Русское общество с энтузиазмом трясет большой баобаб, на котором сидят все его старики, а падающих с почетом (или без оного) хоронит. Общество, которое вытряхивает на кладбище своих стариков, как крошки со скатерти после сытного обеда, недостойно называться сообществом людей. Лучшее из сравнений, которое приходит автору в голову в связи с этим, заставляет подумать о каннибалах центральной Африки. Правда, поедая своих стариков, каннибалы верят, что вещество тел, в виде пищи входя в их живую плоть, тем самым продолжает свое существование. Наше общество лишено столь изысканной мотивации – стариков просто вывозят на кладбище, ликвидируя материально. Интересна была реакция итальянской славистки, которая задала мне в письме вопрос: «Владимир, как вам мог прийти в голову такой сюжет, вам, успешному ученому, автору многих книг, профессору самого престижного университета в Москве?» А ответ был простой, ответ, в который она не поверила, хотя он, собственно, раскрыл методу писательского творчества. Я вдруг вообразил, что лишился работы, что пенсионный фонд определил мне «срок дожития» (это и вправду существует такой термин в русском пенсионном законодательстве), что отныне я должен выживать на мизерную пенсию. А еще мой герой теряет любимую женщину и должен выживать один.

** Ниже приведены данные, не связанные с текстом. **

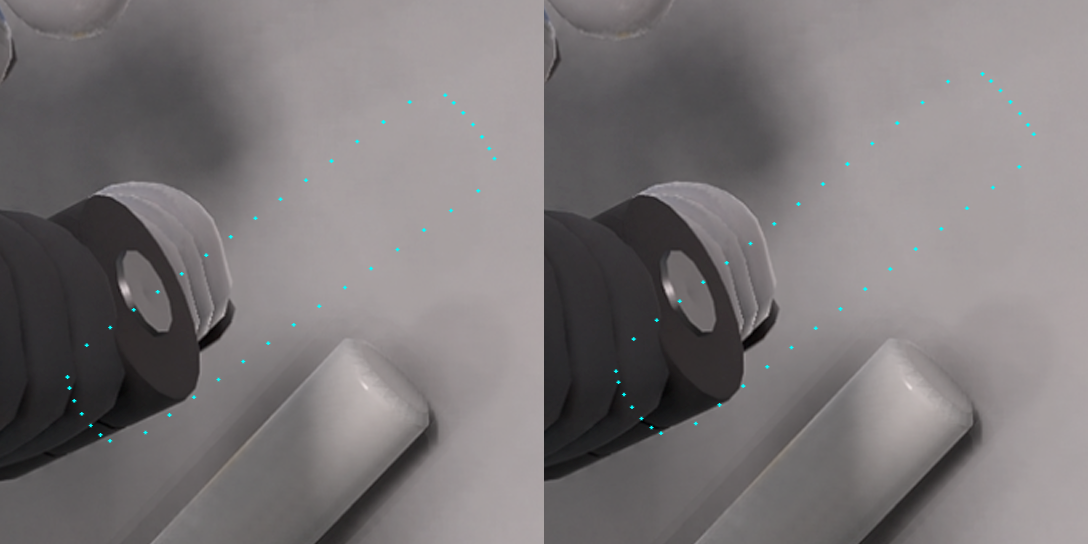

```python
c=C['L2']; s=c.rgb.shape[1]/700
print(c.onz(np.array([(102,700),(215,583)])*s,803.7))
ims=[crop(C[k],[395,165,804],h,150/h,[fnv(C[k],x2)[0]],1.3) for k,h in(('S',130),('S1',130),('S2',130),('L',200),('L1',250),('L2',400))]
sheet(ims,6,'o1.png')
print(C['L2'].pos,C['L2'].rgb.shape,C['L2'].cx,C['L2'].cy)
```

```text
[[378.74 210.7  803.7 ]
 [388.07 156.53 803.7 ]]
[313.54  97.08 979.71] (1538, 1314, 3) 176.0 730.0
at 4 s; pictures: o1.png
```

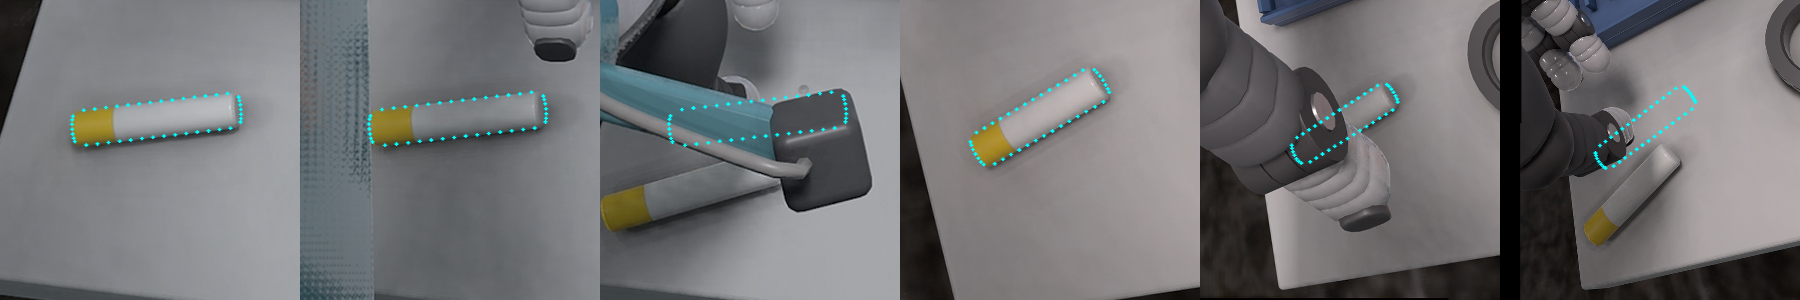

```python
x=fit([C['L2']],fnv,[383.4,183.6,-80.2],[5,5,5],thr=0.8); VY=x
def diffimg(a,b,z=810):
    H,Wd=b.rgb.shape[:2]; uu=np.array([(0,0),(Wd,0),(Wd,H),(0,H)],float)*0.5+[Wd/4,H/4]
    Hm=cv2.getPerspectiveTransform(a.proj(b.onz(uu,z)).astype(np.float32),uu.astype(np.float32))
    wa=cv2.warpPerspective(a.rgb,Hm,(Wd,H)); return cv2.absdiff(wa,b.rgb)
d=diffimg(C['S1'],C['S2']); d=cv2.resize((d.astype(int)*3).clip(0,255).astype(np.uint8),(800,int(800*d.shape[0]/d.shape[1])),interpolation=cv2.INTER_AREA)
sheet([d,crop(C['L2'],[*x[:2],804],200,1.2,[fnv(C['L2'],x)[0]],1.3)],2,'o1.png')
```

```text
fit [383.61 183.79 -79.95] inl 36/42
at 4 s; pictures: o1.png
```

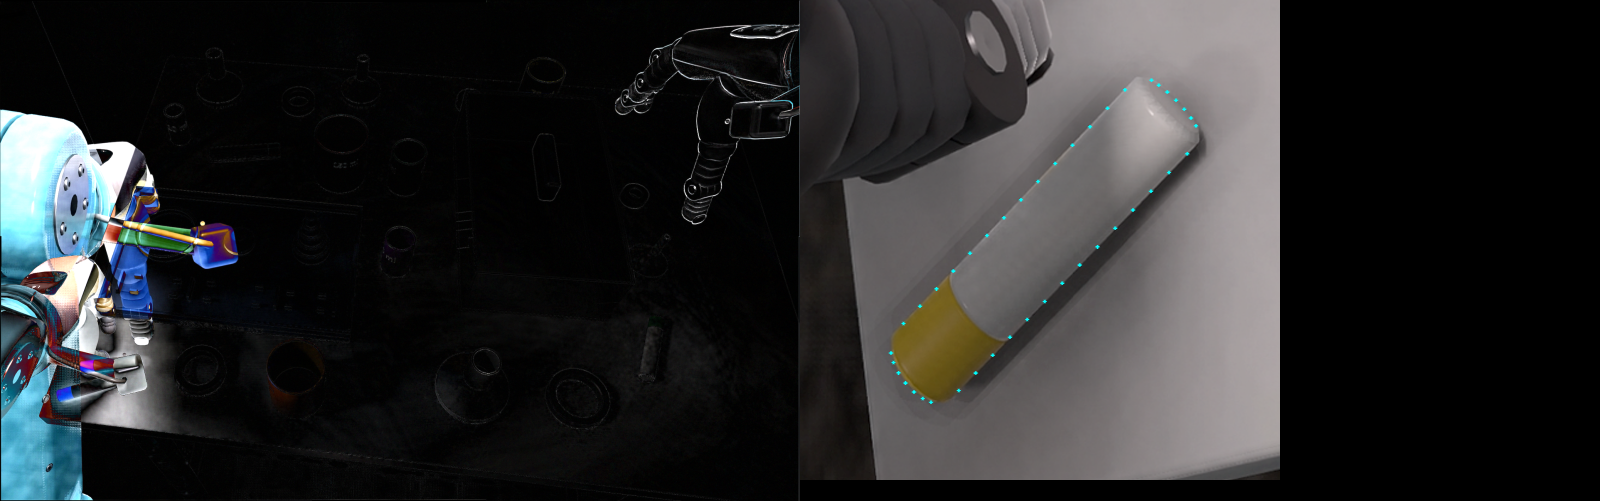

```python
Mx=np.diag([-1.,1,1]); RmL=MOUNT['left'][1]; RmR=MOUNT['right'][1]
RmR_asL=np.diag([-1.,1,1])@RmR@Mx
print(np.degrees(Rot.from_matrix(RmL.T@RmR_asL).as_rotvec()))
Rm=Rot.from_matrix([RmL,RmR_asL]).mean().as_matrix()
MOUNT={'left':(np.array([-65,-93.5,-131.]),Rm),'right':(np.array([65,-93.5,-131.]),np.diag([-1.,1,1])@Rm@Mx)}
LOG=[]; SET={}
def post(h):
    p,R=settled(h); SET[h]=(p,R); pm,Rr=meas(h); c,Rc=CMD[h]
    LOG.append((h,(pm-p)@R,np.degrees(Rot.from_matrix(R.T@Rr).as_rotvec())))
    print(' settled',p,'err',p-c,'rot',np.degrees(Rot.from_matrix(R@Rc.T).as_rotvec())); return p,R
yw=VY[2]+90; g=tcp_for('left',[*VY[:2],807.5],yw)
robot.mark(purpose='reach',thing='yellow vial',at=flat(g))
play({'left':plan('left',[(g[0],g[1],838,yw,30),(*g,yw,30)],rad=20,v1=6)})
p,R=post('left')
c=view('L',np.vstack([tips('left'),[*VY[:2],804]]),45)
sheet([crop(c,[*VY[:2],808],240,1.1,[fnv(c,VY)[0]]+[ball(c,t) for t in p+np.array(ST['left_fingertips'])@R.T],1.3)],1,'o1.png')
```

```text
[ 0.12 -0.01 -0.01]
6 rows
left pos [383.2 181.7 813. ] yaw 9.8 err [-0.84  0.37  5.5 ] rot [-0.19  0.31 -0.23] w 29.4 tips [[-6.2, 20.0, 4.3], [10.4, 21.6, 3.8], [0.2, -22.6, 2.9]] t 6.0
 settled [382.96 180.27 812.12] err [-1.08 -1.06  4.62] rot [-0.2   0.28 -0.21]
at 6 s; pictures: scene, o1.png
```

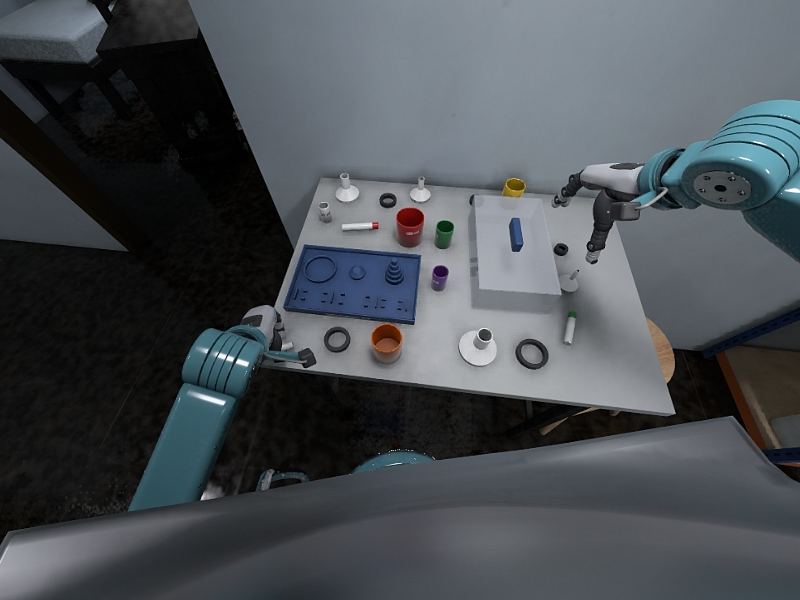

Но при этом, надо сказать, что главным творением моей писательской жизни был роман «Крепость», самый большой по объему, почти 40 печатных листов, который только что вышел. В нем 592 страницы. Писал я его почти 24 года, и столько же лет ушло на публикацию (промежуточные варианты – их было два – не в счет). История писания и публикация этого романа научила меня главному. Критика прошла мимо. Читали друзья и знакомые, им нравился роман. Я даже начал подсчитывать отклики. Их случилось около тридцати. Все, правда, упоенные, но это все же не то, что ожидает любой писатель. Хотя именно неуспех романа дал окончательную закалку моему, так сказать, стоицизму, если можно сюда отнести этот термин. Во всяком случае, умению жить и писать вне успеха.